Transforming a formula object into a list with the variables and their names for the beta regression model of the bayesbr package.
formula(formula, data = NULL)symbolic description of the model (of type y ~ x or y ~ x | z;).
Data frame with regression observations
A list containing the following items:
A matrix containing the covariates for theta of the model,
A matrix containing the covariates of the model for zeta
The name passed in the call to the bayesbr function for the variable response,
The name passed in the call to the bayesbr function for the covariates for theta,
The name passed in the call to the bayesbr function for covariates for zeta.
The form of the formula used for the Bayesbr package follows the pattern proposed in Formula. The expression y ~ represents that y is the response variable of the beta regression, everything to the right of the ~ operator represents covariates or intercepts for the parameter \(\theta\) or \(\zeta\) of the variable response .
The + operator adds one more explanatory covariate for the parameter,the operator : indicates interaction between variables adjacent to the operator,
operator * adds the variables adjacent to the operator as covariable and the interaction between them
the operator | represents that the next covariates are explanatory
for \(\zeta\) and those that were before the operator are explanatory
for \(\theta\). So, in the formula y ~ x1 + x2 | x3 + x4 x1 and x2
are the covariates for the parameter \(\theta\) and x3 and x4 are the
covariates of \(\zeta\). \(\theta\) and \(\zeta\) are parameters
of the variable y answer. The numbers 1 and 0 represent, respectively,
the presence or not of the intercept in the construction of the model.
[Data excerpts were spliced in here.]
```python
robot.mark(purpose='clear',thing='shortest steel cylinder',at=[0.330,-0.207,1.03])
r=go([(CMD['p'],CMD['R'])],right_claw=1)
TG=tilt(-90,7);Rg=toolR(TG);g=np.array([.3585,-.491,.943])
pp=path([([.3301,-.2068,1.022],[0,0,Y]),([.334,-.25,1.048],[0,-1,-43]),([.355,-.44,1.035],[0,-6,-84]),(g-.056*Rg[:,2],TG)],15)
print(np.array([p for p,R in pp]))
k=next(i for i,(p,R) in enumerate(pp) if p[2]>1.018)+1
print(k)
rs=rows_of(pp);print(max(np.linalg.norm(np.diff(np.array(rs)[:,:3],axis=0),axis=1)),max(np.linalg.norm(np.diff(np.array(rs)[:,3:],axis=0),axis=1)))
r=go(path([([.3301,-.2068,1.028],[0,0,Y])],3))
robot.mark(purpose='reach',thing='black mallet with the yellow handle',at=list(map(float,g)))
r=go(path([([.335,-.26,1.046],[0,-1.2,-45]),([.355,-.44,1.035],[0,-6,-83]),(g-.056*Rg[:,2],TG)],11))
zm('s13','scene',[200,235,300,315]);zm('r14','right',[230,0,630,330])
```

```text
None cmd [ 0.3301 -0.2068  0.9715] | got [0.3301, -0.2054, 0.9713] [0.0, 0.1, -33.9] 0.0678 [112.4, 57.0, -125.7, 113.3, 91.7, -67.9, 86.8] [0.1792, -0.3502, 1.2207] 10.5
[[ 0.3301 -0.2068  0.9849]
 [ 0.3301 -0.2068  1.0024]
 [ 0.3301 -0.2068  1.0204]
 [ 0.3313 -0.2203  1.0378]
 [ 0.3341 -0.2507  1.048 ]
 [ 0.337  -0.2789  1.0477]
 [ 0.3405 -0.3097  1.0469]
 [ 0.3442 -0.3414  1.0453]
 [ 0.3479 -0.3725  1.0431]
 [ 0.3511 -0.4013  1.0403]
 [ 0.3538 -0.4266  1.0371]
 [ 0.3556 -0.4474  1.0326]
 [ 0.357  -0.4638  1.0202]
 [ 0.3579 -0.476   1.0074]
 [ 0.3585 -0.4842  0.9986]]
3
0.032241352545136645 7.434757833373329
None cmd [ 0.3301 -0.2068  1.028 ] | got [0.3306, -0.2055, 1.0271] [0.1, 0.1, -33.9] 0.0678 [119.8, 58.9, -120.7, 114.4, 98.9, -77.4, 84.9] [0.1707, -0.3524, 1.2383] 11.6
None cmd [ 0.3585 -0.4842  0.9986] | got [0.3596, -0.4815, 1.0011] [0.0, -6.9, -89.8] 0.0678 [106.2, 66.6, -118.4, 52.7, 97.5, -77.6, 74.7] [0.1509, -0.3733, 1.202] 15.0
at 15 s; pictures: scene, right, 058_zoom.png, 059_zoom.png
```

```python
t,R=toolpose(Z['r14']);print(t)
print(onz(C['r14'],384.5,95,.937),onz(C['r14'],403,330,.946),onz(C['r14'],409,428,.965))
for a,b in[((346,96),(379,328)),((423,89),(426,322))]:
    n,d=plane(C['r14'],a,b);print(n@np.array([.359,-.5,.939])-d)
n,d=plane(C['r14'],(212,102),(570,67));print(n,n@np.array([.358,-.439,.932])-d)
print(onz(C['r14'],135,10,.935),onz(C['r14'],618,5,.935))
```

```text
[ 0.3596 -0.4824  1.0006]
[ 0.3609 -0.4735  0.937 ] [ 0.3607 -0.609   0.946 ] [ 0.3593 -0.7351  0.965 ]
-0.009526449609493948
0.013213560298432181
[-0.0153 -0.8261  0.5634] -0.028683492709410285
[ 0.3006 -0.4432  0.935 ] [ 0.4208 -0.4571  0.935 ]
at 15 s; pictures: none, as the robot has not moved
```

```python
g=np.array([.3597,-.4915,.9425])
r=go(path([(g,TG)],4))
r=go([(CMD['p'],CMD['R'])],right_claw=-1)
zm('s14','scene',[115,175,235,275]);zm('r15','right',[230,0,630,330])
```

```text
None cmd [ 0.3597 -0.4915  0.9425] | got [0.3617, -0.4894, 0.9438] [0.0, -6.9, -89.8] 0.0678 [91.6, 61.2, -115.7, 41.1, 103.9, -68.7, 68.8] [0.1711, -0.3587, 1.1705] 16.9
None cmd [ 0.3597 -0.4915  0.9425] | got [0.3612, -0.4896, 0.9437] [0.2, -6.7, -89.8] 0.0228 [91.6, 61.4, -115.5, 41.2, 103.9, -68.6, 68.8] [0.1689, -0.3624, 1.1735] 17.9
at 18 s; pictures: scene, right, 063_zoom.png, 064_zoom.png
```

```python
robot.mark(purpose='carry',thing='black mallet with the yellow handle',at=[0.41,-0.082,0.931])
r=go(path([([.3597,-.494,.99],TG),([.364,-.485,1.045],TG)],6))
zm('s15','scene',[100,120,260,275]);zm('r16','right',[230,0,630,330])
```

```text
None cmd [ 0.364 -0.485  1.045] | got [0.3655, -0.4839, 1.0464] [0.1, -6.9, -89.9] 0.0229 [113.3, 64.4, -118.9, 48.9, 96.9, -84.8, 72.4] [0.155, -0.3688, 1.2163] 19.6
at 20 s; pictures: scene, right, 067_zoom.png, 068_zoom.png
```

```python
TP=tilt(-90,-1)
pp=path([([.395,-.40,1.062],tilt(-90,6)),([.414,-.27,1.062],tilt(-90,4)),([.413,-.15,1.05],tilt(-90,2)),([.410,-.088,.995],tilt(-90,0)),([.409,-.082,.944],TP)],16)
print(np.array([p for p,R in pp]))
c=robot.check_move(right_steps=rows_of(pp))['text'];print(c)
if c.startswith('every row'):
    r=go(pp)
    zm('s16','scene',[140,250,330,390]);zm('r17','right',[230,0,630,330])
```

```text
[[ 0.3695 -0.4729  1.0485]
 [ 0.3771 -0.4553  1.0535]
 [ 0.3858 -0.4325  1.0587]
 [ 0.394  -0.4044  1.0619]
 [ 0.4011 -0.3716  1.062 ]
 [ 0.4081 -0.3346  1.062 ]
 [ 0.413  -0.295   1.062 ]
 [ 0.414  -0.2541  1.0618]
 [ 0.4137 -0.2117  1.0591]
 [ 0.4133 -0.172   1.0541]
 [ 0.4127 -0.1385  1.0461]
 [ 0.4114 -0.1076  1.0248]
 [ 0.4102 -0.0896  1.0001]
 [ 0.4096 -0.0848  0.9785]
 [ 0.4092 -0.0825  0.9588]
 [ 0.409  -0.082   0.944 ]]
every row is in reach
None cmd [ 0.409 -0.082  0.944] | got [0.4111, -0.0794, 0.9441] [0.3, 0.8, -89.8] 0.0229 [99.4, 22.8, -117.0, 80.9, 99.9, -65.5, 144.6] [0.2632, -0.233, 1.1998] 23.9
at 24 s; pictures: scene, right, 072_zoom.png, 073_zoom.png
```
By default, the intercept is included, so the number 1 is
necessary only when the user wants to include only the intercept for
the estimation of the parameter in question. Here are some examples:
y ~ 0 | x1: No estimate for \(\theta\)
y ~ 1 | 0 + x2: The estimation for \(\theta\) will be made only with the intercept, and the estimation for \(\zeta\) will not use the intercept only the covariable x2
y~ x3*x4 | x5:x6: The estimation for \(\theta\) will be with the covariables x3 and x4 and the interaction between them, and the estimation for \(\zeta\) will be the interaction between variables x5 and x6.
The variables passed to the formula can be environment variables or columns of a dataframe, in which case the dataframe must be informed.